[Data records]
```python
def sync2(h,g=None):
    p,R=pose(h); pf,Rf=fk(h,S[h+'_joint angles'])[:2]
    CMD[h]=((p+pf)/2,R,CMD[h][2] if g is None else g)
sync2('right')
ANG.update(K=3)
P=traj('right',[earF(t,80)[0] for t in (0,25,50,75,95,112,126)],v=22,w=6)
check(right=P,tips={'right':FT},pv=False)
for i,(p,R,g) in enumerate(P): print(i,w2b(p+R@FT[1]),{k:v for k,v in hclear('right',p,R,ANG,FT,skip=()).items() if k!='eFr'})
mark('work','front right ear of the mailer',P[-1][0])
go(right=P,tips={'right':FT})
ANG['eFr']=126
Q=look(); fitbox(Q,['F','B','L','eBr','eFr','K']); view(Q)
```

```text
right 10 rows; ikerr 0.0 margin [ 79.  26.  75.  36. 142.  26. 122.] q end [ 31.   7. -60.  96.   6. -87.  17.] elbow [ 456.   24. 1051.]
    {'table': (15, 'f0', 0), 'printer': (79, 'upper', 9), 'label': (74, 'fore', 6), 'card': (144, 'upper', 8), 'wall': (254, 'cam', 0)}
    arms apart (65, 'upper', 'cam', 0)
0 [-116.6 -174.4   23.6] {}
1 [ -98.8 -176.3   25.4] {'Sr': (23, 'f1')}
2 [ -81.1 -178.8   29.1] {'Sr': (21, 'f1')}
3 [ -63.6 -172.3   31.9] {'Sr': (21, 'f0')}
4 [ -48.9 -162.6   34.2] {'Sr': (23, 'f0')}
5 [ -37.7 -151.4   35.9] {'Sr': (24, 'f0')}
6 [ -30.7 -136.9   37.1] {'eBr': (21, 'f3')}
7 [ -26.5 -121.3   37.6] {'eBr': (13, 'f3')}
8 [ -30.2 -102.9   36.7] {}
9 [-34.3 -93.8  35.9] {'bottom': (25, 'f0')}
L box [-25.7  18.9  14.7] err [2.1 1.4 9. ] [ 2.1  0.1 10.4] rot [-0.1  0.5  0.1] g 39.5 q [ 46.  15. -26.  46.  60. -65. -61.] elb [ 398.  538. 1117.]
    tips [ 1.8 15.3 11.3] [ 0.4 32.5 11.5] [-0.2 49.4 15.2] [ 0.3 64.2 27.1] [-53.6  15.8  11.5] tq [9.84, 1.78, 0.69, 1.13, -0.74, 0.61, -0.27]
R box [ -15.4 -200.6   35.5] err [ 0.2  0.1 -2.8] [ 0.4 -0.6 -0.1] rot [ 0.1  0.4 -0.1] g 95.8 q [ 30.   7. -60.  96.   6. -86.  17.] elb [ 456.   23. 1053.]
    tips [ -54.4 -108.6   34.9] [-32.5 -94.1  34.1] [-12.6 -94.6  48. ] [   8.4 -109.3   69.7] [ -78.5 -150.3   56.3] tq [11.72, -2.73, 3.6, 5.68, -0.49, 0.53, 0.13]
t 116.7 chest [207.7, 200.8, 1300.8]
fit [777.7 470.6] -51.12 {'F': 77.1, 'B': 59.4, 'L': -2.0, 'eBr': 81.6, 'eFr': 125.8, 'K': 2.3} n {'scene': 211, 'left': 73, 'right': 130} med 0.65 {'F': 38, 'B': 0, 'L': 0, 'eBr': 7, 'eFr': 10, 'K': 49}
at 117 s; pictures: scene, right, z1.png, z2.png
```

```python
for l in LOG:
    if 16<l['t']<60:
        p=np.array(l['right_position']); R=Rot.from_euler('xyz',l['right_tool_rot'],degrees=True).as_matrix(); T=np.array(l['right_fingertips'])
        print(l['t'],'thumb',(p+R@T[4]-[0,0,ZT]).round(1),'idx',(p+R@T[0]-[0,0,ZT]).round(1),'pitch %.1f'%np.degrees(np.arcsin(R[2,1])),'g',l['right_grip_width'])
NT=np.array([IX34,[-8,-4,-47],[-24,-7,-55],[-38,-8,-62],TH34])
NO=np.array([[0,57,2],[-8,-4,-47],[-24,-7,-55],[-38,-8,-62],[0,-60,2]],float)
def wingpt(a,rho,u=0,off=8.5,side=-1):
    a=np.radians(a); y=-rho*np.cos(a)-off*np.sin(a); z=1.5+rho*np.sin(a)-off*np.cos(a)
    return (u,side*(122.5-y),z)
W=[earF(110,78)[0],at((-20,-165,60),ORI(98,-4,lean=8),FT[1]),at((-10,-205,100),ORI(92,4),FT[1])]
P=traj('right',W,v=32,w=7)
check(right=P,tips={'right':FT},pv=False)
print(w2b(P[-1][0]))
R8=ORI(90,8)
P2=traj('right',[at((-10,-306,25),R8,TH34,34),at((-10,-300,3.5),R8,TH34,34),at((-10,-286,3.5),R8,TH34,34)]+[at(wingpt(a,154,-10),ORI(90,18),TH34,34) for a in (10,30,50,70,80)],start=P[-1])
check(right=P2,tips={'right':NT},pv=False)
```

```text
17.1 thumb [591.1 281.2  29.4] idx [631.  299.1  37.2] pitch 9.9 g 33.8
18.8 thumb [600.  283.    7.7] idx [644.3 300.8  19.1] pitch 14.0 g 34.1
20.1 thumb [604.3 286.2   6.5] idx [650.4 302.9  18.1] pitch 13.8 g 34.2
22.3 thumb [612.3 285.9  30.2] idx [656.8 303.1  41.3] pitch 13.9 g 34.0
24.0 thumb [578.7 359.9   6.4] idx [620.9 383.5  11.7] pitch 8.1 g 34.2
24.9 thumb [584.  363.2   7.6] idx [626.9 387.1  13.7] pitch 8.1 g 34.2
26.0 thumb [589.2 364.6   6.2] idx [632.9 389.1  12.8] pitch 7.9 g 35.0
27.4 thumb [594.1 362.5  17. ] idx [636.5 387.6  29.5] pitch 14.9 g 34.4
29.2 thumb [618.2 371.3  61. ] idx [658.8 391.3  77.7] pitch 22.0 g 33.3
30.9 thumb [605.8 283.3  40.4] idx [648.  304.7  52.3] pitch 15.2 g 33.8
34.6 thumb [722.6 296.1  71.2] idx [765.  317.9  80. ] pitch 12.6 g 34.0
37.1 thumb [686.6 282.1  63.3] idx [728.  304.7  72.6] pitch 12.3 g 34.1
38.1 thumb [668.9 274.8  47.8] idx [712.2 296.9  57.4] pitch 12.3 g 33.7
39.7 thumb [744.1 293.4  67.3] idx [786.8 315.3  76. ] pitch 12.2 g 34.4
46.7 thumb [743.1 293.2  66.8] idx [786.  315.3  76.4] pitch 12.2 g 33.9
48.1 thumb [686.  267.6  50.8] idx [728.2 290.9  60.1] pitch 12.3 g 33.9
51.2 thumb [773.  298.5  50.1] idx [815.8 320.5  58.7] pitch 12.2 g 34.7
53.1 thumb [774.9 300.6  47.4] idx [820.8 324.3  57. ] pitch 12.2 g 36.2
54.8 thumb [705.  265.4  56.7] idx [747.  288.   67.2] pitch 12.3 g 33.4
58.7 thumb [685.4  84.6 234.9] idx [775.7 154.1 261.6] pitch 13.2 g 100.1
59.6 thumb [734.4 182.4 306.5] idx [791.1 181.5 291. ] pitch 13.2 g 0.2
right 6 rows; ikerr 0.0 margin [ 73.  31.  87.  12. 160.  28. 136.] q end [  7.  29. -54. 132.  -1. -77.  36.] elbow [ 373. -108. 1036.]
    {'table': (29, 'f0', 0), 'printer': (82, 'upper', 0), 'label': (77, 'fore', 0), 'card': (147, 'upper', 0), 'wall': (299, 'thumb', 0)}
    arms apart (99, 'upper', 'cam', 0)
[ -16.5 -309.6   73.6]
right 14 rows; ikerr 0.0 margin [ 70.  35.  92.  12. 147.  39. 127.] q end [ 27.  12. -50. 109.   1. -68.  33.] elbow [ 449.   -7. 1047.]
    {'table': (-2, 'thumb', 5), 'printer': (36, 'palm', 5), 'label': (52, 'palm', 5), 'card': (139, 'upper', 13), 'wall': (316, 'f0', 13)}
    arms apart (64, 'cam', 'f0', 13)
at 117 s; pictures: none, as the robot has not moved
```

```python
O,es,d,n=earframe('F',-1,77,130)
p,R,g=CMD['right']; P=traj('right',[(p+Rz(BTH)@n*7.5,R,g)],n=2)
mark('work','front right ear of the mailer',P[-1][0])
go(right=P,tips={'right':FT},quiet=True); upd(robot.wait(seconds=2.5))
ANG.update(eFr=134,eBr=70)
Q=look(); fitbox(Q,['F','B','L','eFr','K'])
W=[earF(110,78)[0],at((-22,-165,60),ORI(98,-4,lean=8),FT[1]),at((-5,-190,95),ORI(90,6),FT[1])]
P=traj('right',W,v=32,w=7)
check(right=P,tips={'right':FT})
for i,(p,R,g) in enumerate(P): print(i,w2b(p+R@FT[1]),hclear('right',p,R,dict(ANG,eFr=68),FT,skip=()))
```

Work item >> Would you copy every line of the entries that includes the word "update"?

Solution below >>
ANG.update(K=3)
ANG.update(eFr=134,eBr=70)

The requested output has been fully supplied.